"Karantina sürecinde aile içi şiddet artabilir"
Dünyayı etkisi altına alan koronavirüs salgınıyla tıbbi mücadele sürerken bir yandan da yaşamın her alanında çeşitli önlemler hayata geçiyor.
11 MART'TAN BU YANA 118 ÖLÜMLÜ VAKA YAŞANDI
Umut Vakfı'nın yayınladığı verilere değinen Tuncer, Türkiye'de 11 Marttan itibaren 152, 6 Marttan itibaren 202 silahlı şiddet olayının meydana geldiğini, 6 Marttan itibaren 118 kişinin öldüğü ve 197 kişinin yaralandığını belirterek, "Salgın hastalıklar bir doğal afettir. Maddi ve sosyal kayıplara yol açabilir. Bu durum stresle, kaygıyla baş etme, öfke kontrolü, çatışma çözme becerilerine, iletişim becerilerine sahip olmayan insanların şiddete başvurmalarına veya aile bireylerine daha fazla şiddet uygulamalarına neden olabiliyor" dedi.
"EMPATİ, BEN DİLİ VE SOSYAL DESTEK ÖNEMLİ"
Tüm toplumu ve bireyleri olumsuz etkileyen bu süreçte aile içi iletişimde çok dikkatli olmak gerektiğini belirten Barış Tuncer, "Empati kurmaya ve ben dilini kullanmaya özen göstermek gerekiyor. Empati, kişinin bir iletişim esnasında, kendini karşısındakinin yerine koyarak duyarlı bir yaklaşım içinde olmasıdır. Ben dili, kişinin kendisini rahatsız eden davranışın kendisinde nasıl bir duygu uyandırdığını ifade eden söyleyiş biçimidir. Kişiyi bütünüyle suçlamak yerine davranışı vurgular. Ben dilinde, özellikle olumsuz duyguların yaşandığı durumlarda, kişiye önce davranışı tanımlanarak, bu davranıştan nasıl etkilendiği belirtilir ve ardından, ne hissedildiği söylenir" açıklamasını yaptı. Aile bireylerinin özelliklerine ilişkin onları kıran, mahcup eden, üzen ifadeler, ego zedeleyici dilin kullanılmaması gerektiğini vurgulayan Tuncer, "Bu yüzden özellikle bu dönemde, insanların birbirlerine karşı daha çok sevecen, saygılı, hoşgörülü, anlayışlı, sıcak, yakın, destekleyici davranmaları gerekmektedir. Böylelikle, yaşadığımız stresli, dönemi ve zorlukları daha kolay ve daha az zararla atlatabiliriz" diye konuştu."BU DÖNEM BİTECEK"
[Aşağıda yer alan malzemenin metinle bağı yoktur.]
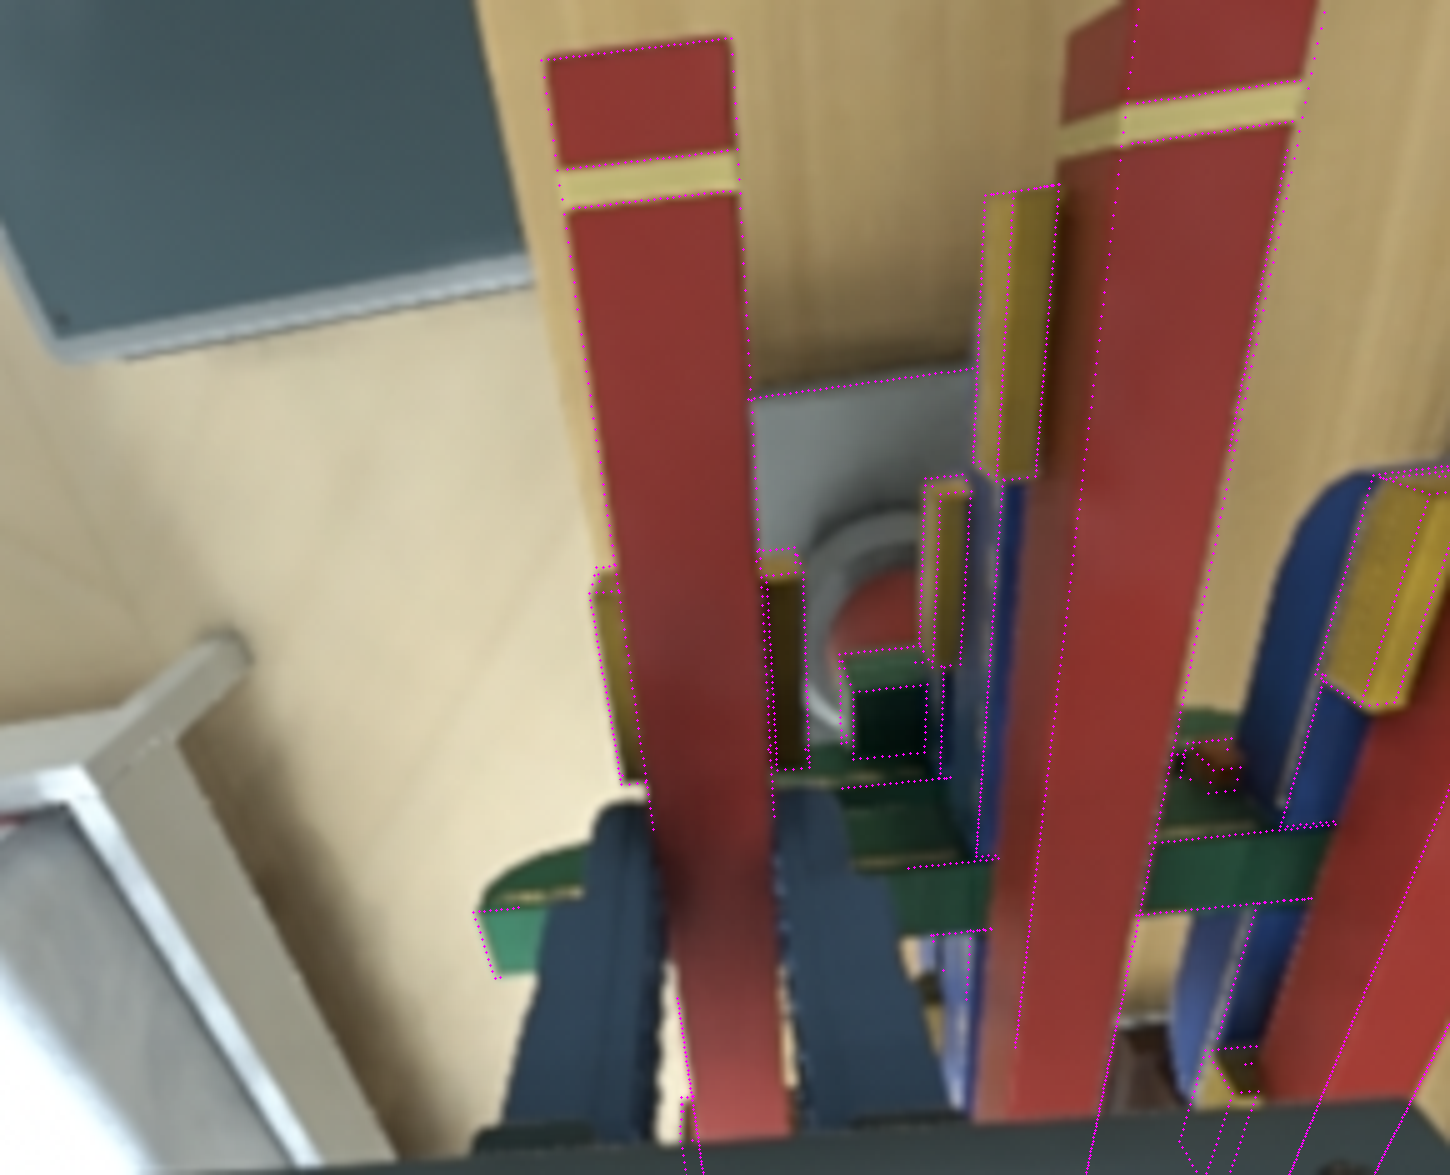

"Bu dönem bitecek ve bir gün günlük hayatımıza geri döneceğiz" diyen Barış Tuncer şunları söyledi: "Evde kaldığımız süreyi mümkün olduğu kadar etkili ve verimli bir şekilde değerlendirmek gerekiyor. Kitap okumak, film izlemek, aile bireyleriyle birlikte etkinlikler yapmak, yeni şeyler öğrenmek özellikle spor yapmak faydalı olacaktır. Sosyal destek strese karşı bireyi koruyan bir tampon işlevi görmektedir. Sosyal destek, stres yaşayan veya güç durumdaki kişiye çevresindeki bireyler tarafından sağlanan maddi, duygusal ve zihinsel yardımlardır. Özellikle bu dönemde sosyal destek ağları oluşturmak, sosyal destek aramak dönemi atlatmamıza yardımcı olacaktır. Hayal kurmak, meditasyon, gevşeme egzersizleri, zaman yönetimi, egzersiz yapmak, müzik dinlemek, olumlu düşünmek, sosyal destek almak, nefes egzersizlerini uygulamak başarılı ve sağlıklı başa çıkma yöntemleridir ve bunları uygulamamız bu dönemi daha az zararla atlatmamıza yardımcı olacaktı."